Head-spinning volatility
The S&P 500 has now registered five consecutive weekly declines, its longest streak of losses since June 2011. Stocks rallied earlier last week, before suffering their largest-single day drop since the start of the pandemic on Thursday. Futures point to another drop in U.S. stocks this morning.
What's driving the wild swings? The financial markets are coming to grips with a stunning policy change by the Federal Reserve, writes The Times columnist Jeff Sommer. Markets have become so accustomed to the Fed's loose monetary policy of the past two decades that investors don't know how to react now that the central bank is pulling back and trying to slow the economy. "This is a very big change, and the markets are having trouble processing it," said Robert Dent, senior U.S. economist for Nomura Securities.
Adding to the uncertainty are continued lockdowns in China, surging inflation, supply constraints and a spike in oil prices. That has complicated the outlook for the global economy, though some Wall Street forecasters remain optimistic.

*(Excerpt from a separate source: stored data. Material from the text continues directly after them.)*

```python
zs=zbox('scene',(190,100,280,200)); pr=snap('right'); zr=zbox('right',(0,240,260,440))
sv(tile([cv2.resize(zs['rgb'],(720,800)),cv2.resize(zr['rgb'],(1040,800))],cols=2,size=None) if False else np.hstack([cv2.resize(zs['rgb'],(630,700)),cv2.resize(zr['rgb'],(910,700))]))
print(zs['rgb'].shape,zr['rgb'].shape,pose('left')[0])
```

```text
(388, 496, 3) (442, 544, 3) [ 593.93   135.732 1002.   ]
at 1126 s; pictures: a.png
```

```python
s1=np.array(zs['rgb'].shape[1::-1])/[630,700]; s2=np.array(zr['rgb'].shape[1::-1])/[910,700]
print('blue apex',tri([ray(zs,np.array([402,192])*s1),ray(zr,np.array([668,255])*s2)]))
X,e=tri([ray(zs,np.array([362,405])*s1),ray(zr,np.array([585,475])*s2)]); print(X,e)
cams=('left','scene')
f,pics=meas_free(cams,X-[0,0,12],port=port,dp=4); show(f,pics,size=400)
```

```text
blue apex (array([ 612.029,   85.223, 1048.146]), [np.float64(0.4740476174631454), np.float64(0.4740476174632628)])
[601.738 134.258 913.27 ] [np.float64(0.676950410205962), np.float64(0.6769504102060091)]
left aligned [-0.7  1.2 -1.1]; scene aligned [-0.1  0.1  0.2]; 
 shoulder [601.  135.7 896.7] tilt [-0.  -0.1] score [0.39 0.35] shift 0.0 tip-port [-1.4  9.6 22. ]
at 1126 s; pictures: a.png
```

In a research note published yesterday, Goldman Sachs said that it forecasts a recovery in major equity indexes. "The tightening in U.S. financial conditions has somewhat rebalanced the risks to the Fed's mandate and potentially set the stage for a stabilization in the financial market environment," the note said.

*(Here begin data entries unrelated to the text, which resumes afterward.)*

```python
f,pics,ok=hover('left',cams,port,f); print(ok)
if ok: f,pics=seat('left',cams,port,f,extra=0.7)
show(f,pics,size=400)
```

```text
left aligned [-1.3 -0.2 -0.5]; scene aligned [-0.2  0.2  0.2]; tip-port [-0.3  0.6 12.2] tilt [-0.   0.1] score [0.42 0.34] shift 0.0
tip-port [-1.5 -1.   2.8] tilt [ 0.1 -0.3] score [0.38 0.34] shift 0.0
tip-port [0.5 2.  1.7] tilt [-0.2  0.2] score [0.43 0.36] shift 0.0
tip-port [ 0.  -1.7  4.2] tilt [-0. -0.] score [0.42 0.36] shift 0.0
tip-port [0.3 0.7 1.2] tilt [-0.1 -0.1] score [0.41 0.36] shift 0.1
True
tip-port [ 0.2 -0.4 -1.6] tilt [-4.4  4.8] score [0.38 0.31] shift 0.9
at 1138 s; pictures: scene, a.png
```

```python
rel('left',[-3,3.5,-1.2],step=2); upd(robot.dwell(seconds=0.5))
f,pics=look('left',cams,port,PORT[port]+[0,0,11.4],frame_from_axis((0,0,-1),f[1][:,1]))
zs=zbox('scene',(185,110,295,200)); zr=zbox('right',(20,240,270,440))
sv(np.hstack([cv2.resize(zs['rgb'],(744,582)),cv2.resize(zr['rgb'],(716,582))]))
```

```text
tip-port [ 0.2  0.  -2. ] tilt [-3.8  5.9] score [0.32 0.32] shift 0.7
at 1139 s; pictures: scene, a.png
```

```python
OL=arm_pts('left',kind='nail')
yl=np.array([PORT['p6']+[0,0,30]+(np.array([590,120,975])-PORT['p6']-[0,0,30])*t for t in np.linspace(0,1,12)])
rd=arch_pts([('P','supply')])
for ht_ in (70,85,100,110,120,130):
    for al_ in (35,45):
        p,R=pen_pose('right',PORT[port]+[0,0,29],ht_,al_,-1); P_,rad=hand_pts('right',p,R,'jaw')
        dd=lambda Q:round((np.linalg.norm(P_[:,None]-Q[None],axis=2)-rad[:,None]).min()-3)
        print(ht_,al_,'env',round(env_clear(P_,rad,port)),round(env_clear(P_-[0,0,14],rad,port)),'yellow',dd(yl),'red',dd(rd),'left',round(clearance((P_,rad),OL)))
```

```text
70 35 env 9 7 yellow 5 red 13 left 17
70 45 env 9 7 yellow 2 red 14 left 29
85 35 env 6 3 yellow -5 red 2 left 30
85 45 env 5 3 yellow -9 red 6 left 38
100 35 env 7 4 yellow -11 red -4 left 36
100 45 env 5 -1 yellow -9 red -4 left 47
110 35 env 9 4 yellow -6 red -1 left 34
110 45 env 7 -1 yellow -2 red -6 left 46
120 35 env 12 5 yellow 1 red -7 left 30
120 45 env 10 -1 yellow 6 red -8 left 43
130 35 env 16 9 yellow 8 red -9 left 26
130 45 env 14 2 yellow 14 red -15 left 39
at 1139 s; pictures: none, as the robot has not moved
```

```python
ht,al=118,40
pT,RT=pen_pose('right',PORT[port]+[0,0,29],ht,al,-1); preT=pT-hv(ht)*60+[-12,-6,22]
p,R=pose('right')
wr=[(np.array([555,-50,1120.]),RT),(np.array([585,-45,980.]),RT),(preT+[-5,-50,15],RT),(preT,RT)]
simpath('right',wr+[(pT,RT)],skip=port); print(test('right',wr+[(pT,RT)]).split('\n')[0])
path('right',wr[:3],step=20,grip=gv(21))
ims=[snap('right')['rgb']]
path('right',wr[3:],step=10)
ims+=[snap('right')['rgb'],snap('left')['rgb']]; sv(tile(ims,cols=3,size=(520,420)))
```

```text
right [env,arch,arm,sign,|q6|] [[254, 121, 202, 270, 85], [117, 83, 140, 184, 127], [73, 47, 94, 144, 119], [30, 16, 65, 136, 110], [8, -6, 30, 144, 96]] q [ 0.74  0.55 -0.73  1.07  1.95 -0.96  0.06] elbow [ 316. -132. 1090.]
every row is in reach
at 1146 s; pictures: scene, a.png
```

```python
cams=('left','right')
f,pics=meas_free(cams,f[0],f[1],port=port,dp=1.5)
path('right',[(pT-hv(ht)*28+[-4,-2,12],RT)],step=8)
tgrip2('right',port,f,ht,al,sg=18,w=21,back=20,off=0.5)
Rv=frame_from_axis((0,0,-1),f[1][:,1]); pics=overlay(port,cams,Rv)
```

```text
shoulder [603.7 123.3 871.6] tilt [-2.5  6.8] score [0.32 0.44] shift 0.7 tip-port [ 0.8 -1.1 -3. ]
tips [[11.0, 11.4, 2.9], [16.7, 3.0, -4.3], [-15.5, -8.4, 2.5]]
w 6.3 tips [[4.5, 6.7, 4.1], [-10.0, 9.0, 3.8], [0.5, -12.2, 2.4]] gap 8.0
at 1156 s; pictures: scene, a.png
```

Tech stocks and crypto prices are falling again. Bitcoin this morning hit its lowest level since July 2021. Tech companies, both global powerhouses and start-ups, are also feeling the pain. Share prices for Netflix, Meta and Peloton are all down substantially this year. Some strategists are saying prices could continue to fall until they land back where they were before the pandemic. For tech stocks, that would be a further 25 percent drop. For crypto, it could be a plunge of more than 60 percent.

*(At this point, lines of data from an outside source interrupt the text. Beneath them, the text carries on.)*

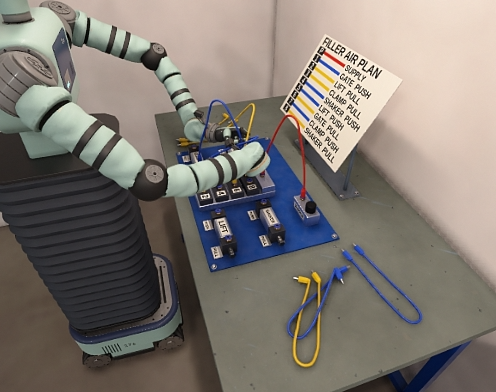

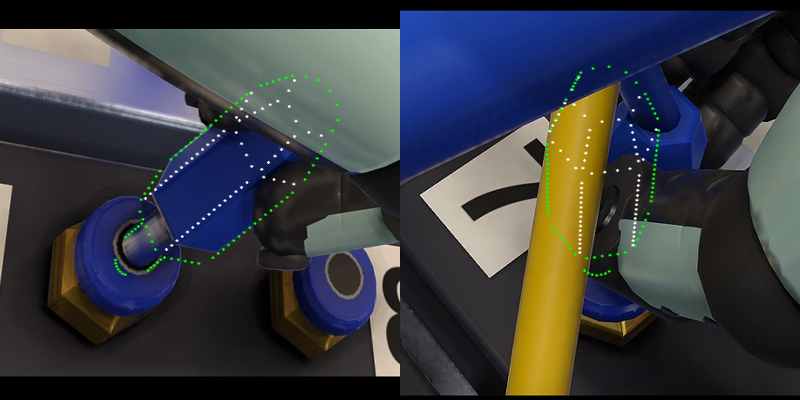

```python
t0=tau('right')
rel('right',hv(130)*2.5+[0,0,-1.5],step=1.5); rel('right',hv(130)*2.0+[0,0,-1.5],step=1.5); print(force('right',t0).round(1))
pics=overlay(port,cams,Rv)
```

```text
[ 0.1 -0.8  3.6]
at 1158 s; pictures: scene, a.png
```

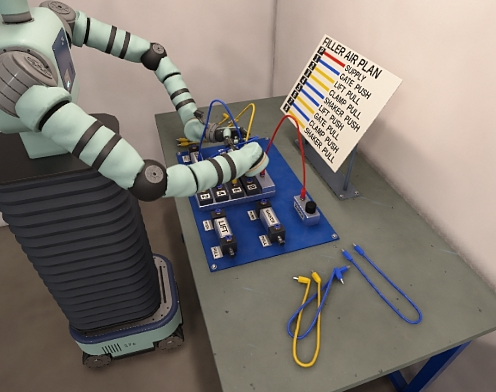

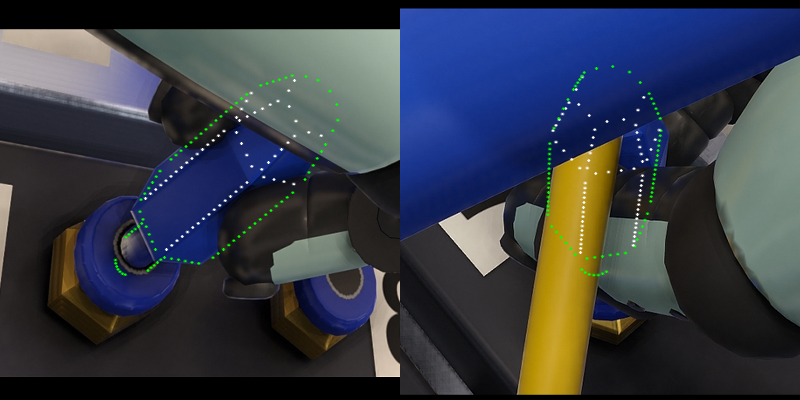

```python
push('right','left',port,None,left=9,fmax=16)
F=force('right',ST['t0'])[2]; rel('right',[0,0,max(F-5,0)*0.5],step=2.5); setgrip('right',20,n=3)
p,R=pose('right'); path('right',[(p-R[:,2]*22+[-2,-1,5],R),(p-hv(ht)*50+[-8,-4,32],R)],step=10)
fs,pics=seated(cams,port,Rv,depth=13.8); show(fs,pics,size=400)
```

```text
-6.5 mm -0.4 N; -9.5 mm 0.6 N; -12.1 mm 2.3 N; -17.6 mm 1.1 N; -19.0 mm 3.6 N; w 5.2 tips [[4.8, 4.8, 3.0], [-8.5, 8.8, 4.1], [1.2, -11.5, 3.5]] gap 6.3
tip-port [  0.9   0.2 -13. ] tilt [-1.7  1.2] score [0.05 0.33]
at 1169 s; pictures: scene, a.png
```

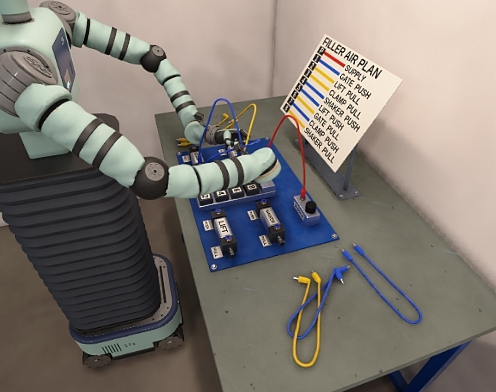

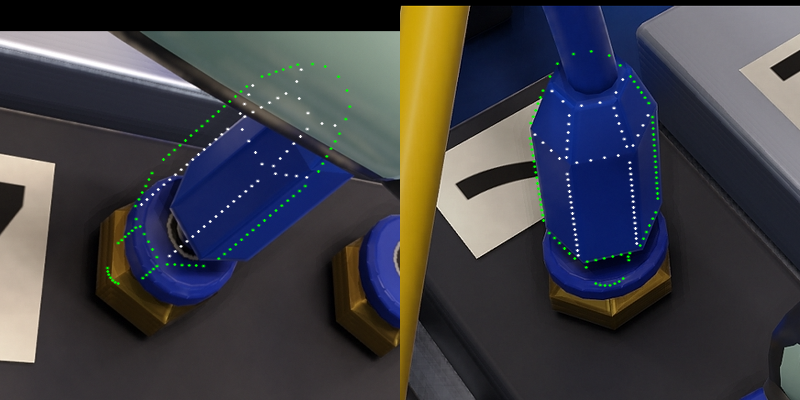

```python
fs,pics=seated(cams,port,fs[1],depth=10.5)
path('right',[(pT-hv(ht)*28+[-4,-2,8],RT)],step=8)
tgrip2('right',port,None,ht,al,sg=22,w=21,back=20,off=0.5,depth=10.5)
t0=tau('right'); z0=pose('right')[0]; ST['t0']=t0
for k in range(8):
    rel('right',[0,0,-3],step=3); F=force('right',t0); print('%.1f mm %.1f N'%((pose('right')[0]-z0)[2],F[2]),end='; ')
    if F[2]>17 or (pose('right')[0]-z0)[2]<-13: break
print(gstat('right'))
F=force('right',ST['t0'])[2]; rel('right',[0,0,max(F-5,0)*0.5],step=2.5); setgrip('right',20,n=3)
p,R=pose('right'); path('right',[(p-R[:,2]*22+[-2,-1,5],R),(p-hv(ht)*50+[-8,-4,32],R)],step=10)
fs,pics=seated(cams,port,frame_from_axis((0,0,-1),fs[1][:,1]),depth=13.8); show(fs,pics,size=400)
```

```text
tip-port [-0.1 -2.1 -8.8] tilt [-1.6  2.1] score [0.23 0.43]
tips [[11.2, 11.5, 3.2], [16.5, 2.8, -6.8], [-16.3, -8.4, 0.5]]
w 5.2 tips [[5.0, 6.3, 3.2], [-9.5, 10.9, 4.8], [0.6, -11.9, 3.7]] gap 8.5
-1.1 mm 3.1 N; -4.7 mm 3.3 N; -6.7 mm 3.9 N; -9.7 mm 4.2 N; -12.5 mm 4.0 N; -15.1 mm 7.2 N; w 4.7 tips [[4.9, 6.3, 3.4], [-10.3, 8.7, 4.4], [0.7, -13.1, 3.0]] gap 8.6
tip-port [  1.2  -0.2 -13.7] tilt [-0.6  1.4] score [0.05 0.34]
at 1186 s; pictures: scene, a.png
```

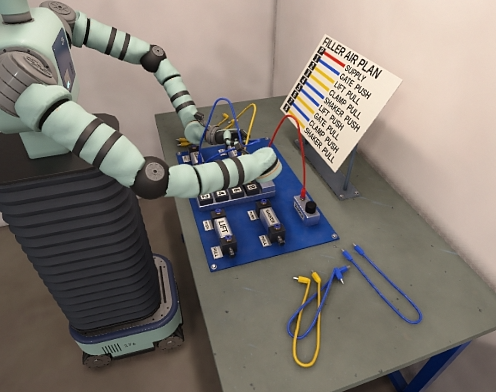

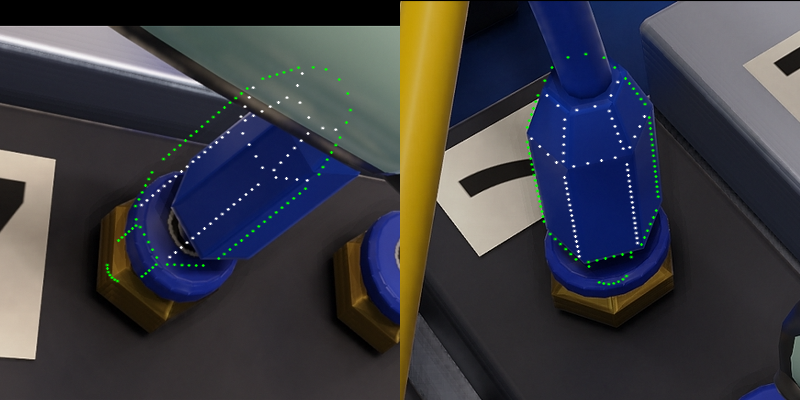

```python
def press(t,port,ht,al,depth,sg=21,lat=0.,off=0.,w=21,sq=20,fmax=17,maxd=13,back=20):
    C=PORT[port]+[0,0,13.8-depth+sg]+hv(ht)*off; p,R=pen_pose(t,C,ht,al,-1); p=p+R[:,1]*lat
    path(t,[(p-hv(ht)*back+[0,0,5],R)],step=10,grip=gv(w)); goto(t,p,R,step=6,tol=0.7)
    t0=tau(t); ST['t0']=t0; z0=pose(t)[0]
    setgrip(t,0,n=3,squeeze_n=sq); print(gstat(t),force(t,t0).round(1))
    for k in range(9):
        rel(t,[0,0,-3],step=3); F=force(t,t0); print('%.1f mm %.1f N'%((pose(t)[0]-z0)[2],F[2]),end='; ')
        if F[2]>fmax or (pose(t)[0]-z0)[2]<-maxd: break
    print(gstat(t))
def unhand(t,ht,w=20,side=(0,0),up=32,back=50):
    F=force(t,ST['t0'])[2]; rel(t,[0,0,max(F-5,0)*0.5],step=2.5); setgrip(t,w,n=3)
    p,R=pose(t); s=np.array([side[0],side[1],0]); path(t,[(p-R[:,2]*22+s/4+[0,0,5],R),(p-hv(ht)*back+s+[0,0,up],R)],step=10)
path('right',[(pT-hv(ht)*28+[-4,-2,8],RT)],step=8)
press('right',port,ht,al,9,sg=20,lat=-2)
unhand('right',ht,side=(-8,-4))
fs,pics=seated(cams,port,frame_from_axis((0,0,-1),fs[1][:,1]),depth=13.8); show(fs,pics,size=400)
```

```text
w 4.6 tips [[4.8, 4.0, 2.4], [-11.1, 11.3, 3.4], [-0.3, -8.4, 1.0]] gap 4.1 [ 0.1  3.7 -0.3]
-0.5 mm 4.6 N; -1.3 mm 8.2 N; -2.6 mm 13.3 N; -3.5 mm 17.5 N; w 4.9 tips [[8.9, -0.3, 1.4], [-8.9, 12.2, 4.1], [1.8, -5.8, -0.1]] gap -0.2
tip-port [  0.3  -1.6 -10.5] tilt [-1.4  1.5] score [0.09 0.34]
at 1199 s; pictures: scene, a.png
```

With some tech companies freezing hiring or laying off employees, investors are split. Some see a temporary slowdown, while others say it is a sign of a deeper slump to come, The Wall Street Journal reports. Elon Musk, on the other hand, has told investors that Twitter could quintuple its revenue by 2028.
Further reading: What's your personal inflation rate? Take our quiz .
HERE'S WHAT'S HAPPENING
G7 leaders pledge to ban or phase out Russian oil. They provided few details, but said the changes would be made in a "timely and orderly fashion" that allowed members to find alternative supplies. The U.S. also imposed new sanctions against three Russian television stations, barred Americans from providing consulting and accounting services to Russians, and sanctioned executives from Gazprombank.
Senators may vote on abortion this week. Responding to the leaked draft Supreme Court opinion overturning Roe v. Wade, Senate majority leader Chuck Schumer of New York said he would initiate proceedings today for a Wednesday vote on legislation that would codify abortion rights into law, despite clear evidence that the measure lacks support to be enacted.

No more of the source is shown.